Hank Williams Festival

May 20-21

Hank Williams Music Park in Georgiana will take on the feel of an old-time country fair for the 32nd incarnation of the Hank Williams Festival (www.hankwilliams festival.com). There will be an arts and crafts area, a food court serving carnival fare and, of course, plenty of live country music emanating from the main stage as well as in impromptu picking sessions on the grounds. The main event is the “Country Music Opry” on Saturday night, modeled after the Grand Ole Opry in Nashville and featuring Opry stars such as Jim Ed Brown.
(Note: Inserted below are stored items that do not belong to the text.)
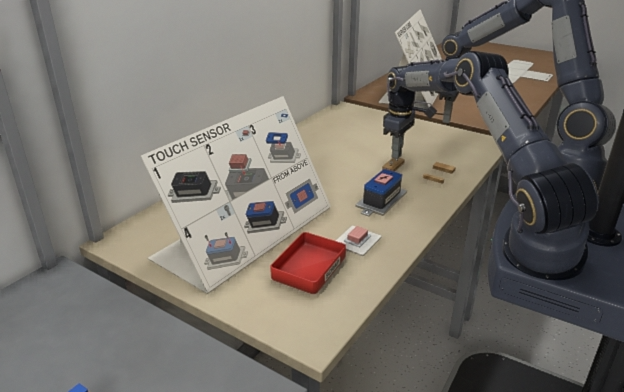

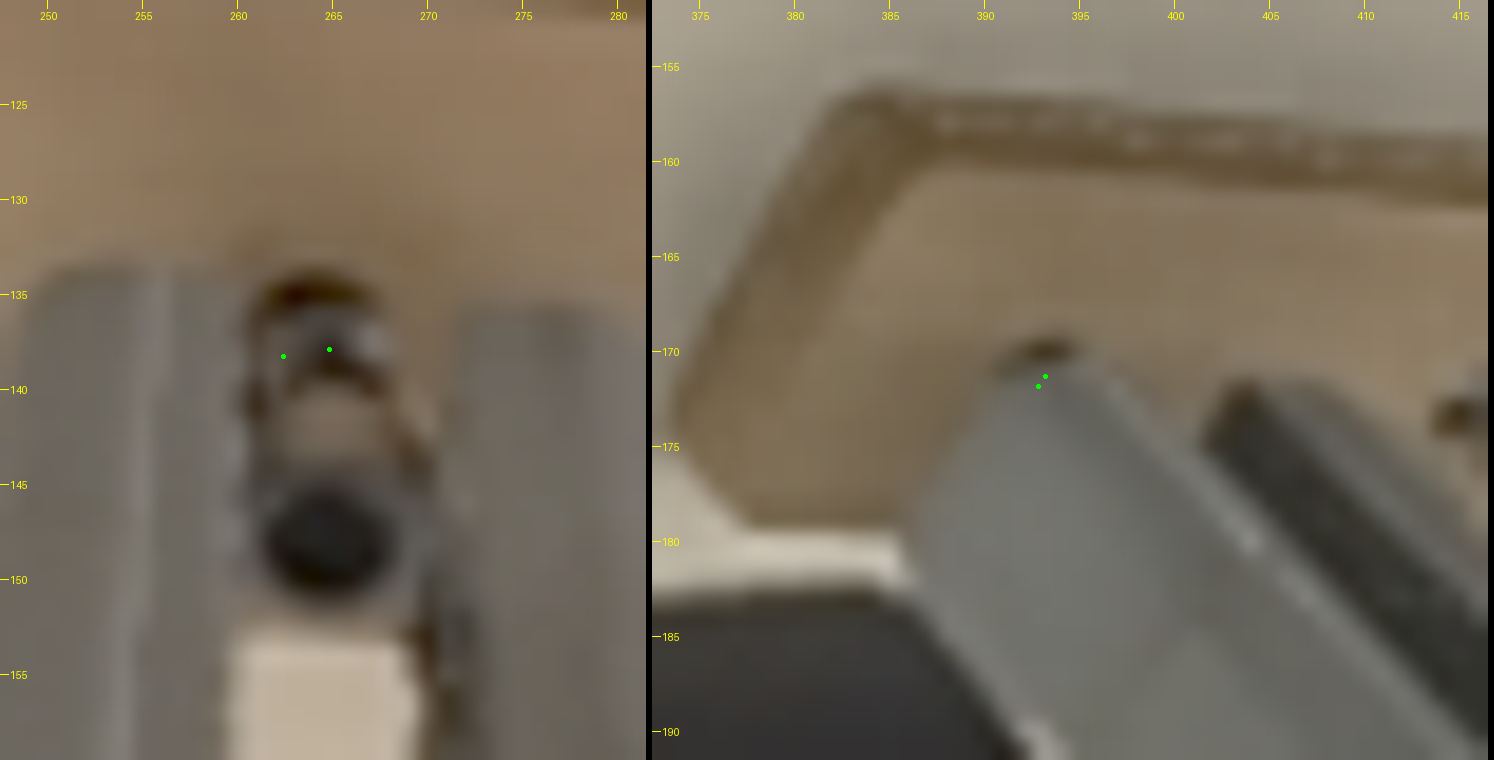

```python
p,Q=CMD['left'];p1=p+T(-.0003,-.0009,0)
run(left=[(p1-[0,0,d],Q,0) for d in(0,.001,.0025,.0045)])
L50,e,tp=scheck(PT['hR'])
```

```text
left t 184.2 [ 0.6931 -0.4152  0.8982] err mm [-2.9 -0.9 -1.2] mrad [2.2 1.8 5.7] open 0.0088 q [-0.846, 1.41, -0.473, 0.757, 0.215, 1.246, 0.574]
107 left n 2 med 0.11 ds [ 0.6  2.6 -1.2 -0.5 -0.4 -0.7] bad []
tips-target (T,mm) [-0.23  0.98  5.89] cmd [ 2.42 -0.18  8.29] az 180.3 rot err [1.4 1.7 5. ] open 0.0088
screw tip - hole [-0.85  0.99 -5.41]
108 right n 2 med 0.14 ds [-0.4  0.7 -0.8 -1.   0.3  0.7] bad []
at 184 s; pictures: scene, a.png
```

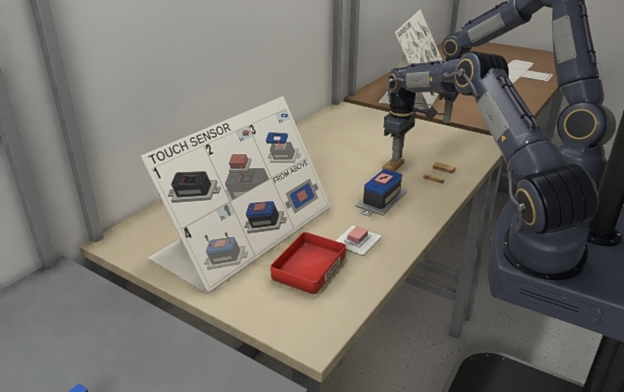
Hank’s daughter, Jett Williams, will host the Opry portion of the festival and perform her own set of music. Another highlight will be the opportunity to meet and hear performances from the surviving members of the Drifting Cowboys, Hank’s backing band. Pee Wee Moultrie, Clent Holmes and Braxton Schufert have made appearances at past festivals and fans relish the chance to hear music performed by these men and their firsthand accounts of what it was like to tour and work with the country icon. Tickets for the festival are $15 for Friday (gates open at 3 p.m.) and $25 for Saturday (gates at 8 a.m.) or $30 for both days (advance purchase required, call 334-376-2396 by May 19). Your ticket includes free admission to the Hank Williams Boyhood Home and Museum, which contains many relics from the singer’s life inside the house where he honed his musical skills and often heard the midnight train whining low from the nearby tracks.

Montgomery

Williams is also closely connected to the state capital of Montgomery, where his family later moved and he first performed on live radio shows. It was after he made a splash in Montgomery and on the honky-tonk circuit that Nashville took notice of the young singer. Though he eventually moved to Music City, Williams often returned to Montgomery, which became his final resting place. His funeral service was held in a city auditorium that couldn’t hold the 20,000 people who showed up, many of them African-Americans, a fact that underscored Hank’s wide-ranging appeal in the segregated South. His grave site — another pilgrimage spot — is located in the Oakwood Annex Cemetery, and a life-sized statue is downtown across from the auditorium where his funeral service was held. The Hank Williams Museum (www.thehankwilliams museum.com) is near the statue and houses an extensive collection of Williams’ memorabilia, including the 1952 baby blue Cadillac he died in while heading to a 1953 New Year’s gig.